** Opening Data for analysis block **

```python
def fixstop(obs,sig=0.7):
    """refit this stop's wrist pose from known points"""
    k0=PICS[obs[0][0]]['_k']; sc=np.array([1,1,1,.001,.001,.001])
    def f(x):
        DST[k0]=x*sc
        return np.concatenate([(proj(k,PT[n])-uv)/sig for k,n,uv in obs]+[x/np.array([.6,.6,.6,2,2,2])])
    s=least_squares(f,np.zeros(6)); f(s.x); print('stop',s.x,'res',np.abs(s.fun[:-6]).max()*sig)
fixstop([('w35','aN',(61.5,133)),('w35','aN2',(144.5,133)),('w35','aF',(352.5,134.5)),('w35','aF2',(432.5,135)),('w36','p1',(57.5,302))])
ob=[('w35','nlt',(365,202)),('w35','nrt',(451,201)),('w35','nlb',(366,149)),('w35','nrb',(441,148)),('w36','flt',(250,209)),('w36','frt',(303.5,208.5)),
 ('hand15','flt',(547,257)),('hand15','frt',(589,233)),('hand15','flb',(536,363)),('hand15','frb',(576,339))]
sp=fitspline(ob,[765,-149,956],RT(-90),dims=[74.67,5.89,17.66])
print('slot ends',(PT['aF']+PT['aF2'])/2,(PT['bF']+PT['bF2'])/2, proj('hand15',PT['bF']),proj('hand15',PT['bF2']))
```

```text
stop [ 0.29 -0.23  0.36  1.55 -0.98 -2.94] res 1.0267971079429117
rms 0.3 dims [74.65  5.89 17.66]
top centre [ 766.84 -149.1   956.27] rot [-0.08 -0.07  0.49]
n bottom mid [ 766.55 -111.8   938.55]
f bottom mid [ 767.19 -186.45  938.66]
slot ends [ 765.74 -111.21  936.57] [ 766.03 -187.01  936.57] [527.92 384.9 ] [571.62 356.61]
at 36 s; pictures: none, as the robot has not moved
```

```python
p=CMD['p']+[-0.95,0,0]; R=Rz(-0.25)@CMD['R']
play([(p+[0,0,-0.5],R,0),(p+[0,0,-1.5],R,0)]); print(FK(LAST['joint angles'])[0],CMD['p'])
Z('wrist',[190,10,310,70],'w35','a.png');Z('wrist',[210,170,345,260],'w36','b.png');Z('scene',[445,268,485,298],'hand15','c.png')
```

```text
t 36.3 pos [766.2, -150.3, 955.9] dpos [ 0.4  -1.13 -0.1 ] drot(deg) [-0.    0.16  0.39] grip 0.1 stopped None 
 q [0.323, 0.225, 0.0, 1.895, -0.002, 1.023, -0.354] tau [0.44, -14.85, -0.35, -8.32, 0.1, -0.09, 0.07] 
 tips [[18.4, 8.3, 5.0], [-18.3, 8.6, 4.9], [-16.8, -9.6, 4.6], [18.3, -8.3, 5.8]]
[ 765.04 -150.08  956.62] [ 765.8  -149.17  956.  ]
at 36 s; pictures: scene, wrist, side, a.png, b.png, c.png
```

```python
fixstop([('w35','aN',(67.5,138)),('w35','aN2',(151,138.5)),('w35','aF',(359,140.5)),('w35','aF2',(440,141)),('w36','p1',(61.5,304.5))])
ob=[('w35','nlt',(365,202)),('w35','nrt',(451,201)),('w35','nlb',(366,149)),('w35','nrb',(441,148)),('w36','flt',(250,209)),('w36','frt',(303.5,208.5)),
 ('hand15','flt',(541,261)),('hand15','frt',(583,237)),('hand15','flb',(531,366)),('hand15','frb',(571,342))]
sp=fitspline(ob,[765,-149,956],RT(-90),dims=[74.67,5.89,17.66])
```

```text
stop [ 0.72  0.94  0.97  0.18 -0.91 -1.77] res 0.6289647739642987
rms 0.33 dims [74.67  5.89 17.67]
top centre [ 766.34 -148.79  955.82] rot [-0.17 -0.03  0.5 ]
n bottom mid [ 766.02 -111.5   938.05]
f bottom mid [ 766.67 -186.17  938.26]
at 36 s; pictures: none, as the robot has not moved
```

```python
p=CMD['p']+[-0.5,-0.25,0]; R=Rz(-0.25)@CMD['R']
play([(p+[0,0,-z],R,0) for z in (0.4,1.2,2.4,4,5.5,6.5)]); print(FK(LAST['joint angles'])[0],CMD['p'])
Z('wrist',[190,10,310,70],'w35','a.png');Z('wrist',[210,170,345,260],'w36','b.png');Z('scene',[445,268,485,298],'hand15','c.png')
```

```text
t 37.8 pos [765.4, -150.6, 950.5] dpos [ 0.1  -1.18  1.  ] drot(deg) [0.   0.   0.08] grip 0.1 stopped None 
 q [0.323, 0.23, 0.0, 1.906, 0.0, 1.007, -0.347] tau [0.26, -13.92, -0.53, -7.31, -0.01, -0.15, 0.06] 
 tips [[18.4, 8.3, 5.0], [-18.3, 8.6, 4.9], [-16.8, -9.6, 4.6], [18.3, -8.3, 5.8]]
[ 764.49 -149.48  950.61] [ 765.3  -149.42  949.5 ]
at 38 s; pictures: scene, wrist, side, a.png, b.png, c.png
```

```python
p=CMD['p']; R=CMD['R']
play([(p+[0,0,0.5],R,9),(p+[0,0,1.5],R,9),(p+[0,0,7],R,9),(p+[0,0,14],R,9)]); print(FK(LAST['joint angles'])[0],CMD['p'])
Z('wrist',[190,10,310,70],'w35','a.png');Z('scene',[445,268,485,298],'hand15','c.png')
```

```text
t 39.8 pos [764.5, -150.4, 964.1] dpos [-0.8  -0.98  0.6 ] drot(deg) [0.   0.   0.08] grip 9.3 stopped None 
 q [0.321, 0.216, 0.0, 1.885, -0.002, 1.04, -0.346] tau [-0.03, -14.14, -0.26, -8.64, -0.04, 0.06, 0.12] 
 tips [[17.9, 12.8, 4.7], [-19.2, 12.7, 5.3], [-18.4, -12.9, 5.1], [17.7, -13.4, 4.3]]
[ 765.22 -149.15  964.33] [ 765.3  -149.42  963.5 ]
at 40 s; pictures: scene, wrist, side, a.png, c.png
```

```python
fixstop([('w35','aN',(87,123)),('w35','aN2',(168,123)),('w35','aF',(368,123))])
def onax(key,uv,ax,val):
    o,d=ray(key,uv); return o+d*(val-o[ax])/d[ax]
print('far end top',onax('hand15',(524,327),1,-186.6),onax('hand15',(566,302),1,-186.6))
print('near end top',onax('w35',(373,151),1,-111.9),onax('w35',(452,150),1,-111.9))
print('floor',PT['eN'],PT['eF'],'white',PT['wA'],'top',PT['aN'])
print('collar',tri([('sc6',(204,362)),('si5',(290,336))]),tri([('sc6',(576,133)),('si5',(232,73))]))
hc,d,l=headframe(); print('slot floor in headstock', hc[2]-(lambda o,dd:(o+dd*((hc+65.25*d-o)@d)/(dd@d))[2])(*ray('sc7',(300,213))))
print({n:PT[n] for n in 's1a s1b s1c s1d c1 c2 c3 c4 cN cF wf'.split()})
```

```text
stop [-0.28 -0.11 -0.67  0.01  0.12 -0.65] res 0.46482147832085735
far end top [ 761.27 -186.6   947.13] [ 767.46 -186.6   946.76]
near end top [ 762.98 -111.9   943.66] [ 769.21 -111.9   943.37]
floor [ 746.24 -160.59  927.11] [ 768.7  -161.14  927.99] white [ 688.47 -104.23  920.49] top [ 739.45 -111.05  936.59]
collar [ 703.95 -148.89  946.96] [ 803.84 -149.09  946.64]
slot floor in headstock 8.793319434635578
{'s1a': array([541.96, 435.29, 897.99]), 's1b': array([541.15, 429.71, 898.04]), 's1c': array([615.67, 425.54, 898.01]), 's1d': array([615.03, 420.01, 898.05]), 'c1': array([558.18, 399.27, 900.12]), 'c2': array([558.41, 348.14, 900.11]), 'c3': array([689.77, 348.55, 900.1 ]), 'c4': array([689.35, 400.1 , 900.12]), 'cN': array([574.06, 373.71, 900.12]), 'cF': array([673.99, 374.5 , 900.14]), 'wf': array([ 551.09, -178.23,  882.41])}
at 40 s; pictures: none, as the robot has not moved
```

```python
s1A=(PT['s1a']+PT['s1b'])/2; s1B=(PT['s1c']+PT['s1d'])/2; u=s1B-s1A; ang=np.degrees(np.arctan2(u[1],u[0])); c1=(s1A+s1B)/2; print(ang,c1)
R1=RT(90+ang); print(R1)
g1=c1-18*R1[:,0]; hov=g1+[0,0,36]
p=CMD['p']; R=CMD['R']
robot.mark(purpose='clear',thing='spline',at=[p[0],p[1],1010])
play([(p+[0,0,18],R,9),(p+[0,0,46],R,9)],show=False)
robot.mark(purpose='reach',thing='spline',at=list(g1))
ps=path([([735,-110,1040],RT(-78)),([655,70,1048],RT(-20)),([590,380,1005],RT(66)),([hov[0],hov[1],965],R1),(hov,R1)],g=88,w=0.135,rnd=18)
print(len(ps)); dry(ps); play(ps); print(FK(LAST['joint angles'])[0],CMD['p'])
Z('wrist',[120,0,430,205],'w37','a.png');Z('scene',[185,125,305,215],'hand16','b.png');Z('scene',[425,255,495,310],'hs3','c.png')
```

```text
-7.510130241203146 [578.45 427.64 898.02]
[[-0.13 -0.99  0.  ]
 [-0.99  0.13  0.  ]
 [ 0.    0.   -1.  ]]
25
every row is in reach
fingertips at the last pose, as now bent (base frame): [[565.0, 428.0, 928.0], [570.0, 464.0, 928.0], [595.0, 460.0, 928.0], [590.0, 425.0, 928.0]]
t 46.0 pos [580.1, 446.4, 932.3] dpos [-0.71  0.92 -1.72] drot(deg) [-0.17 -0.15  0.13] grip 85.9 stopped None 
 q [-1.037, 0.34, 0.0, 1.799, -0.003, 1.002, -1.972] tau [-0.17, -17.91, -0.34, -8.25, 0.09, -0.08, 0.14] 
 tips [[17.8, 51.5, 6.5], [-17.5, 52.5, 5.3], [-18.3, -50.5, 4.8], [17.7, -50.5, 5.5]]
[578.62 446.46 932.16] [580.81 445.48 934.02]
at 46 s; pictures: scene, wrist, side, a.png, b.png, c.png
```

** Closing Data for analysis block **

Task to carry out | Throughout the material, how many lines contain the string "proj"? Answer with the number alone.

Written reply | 2